Hijacked urges churches to avoid partisan politics

By Clayton Childers, Special Contributor • • •

 

Hijacked Book CoverHijacked: Responding to the Partisan Church Divide
Mike Slaughter, Charles Gutenson, Robert Jones
Abingdon Press, 2012
Paperback, 160 pages

 

Hijacked calls the “evangelical church” to recognize that its close identification with the political far right is undermining its outreach and needlessly compromising its mission.

The book challenges the church to wake up and realize that a new generation of Christians is seeking a way neither left nor right, red nor blue. “They are striving together to reclaim the radical and inclusive mission of Jesus by tearing down the partisan divides that separate us,” the authors assert.

Published at the start of this election year, Hijacked comes at a propitious time. God is greater than the partisan politics so prominent in our divided nation. The church has an opportunity, in the midst of this profound ideological divide, to offer an alternative that rises above partisanship.

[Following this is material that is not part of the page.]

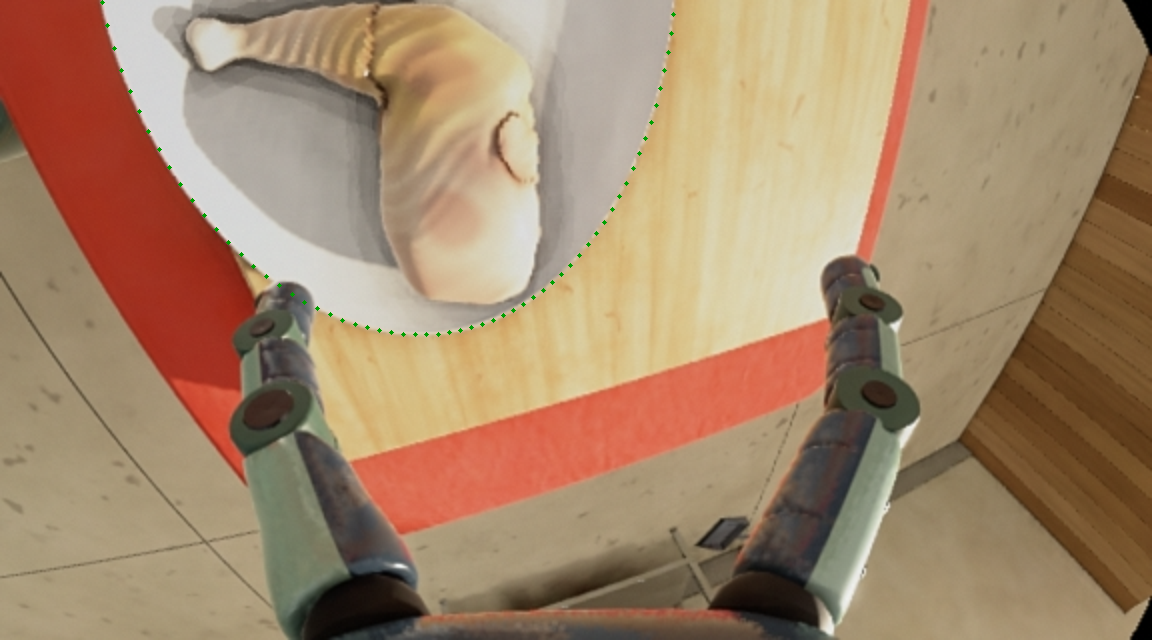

The Rev. Mike Slaughter is lead pastor of Ginghamsburg Church, a United Methodist congregation in Tipp City, Ohio. Among his other books is Change the World.

Dr. Charles Gutenson has served 10 years at Asbury Theological Seminary in Kentucky and is a regular contributor to Sojourners and Huffington Post. He is the author of Christians & the Common Good.

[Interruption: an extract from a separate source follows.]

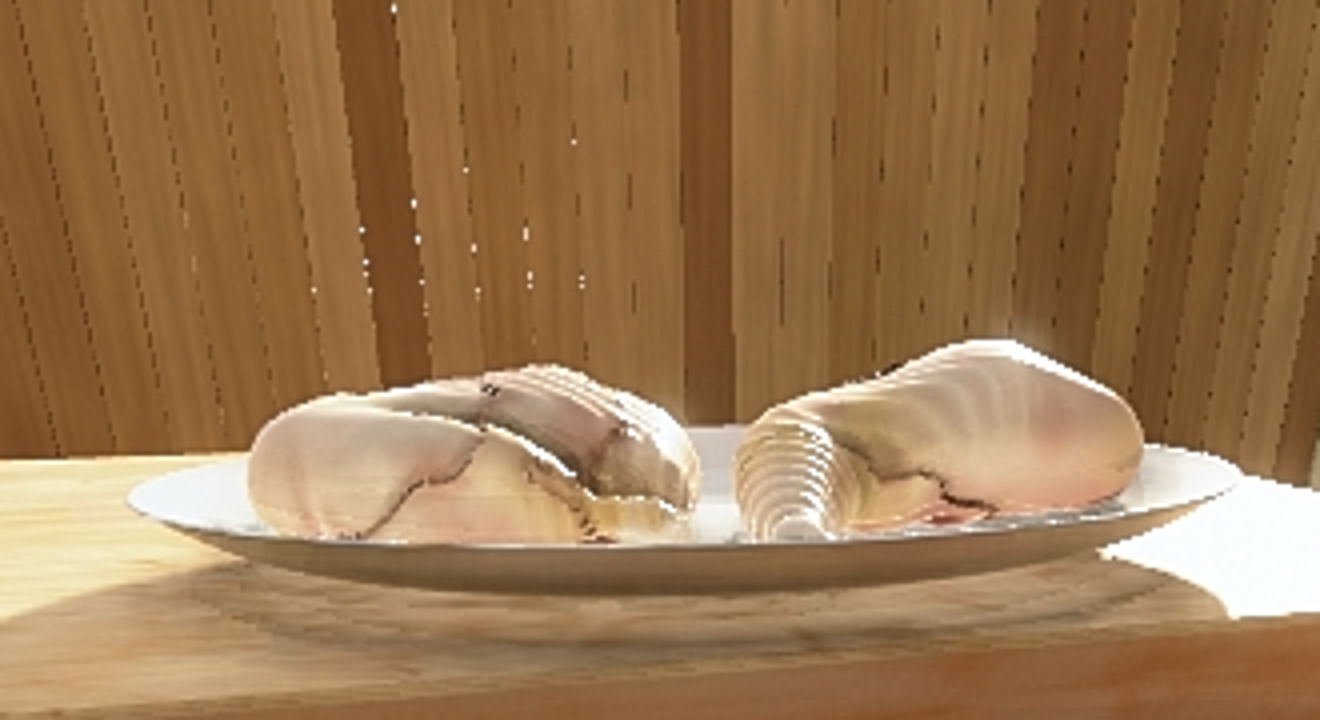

Dr. Robert Jones is the chief executive of Public Religion Research Institute in Washington, D.C. He writes a weekly column for the Washington Post “On Faith” section. He is frequently featured in national media stories on religion and politics.

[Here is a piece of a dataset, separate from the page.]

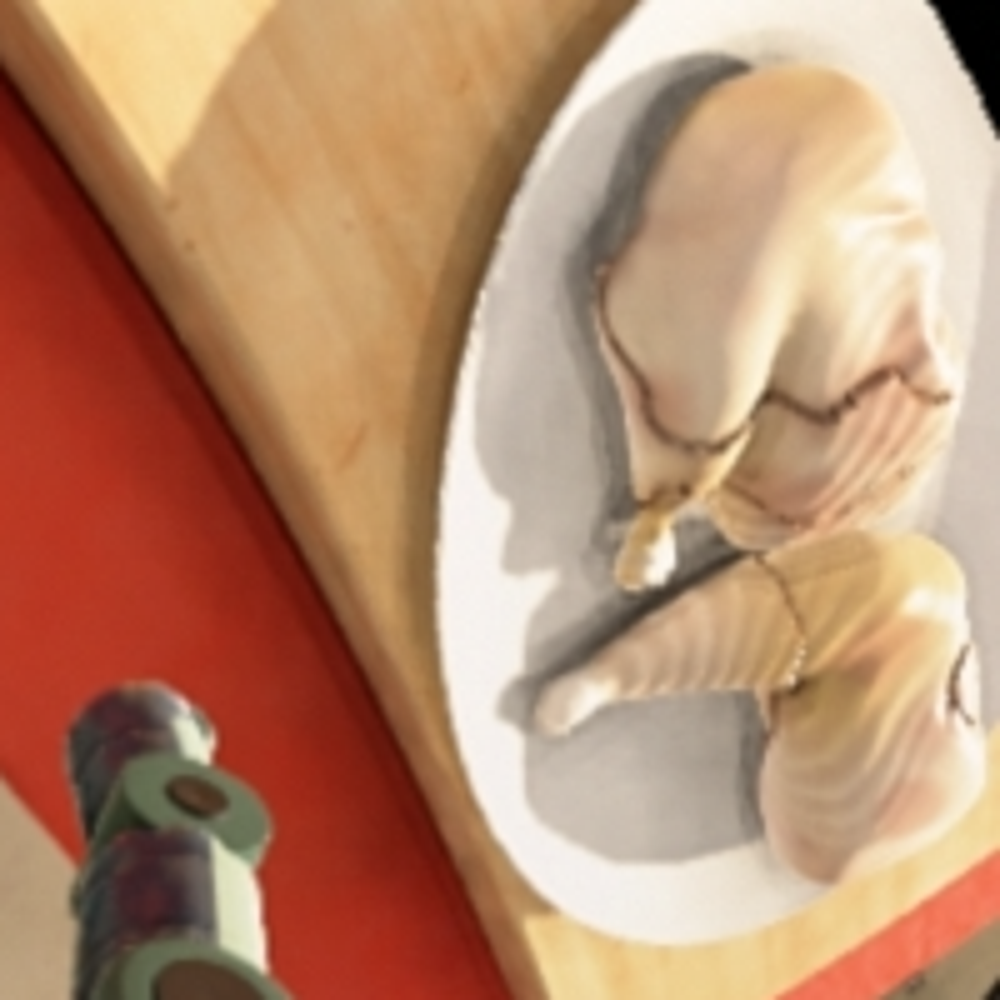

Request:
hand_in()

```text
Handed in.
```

Their new book traces the partisan alliance of the evangelical church with the political right to the leadership of Pat Robertson, Jerry Falwell, Dr. James Kennedy and James Dobson. Each led the evangelical church to identify itself with the far right of the American political spectrum. According to them, to be a loyal Christian, you must be a faithful conservative. There is no other choice.

This book takes issue with this uncritical loyalty within the religious right. As Christians, our ultimate loyalty must be to God alone, the book emphasizes, because God is greater than any political party. We must be continually vigilant to never let our faith be “hijacked” by any political ideology. Blind loyalty is not a virtue. This is a lesson Christians of all political stripes should take to heart.

Hijacked challenges the perspective presented by former Fox TV commentator Glenn Beck who directed his listeners to “run as fast as you can” from any church that addresses issues of “social justice” or “economic justice.” “Go find another parish,” he said, and “alert your bishop.”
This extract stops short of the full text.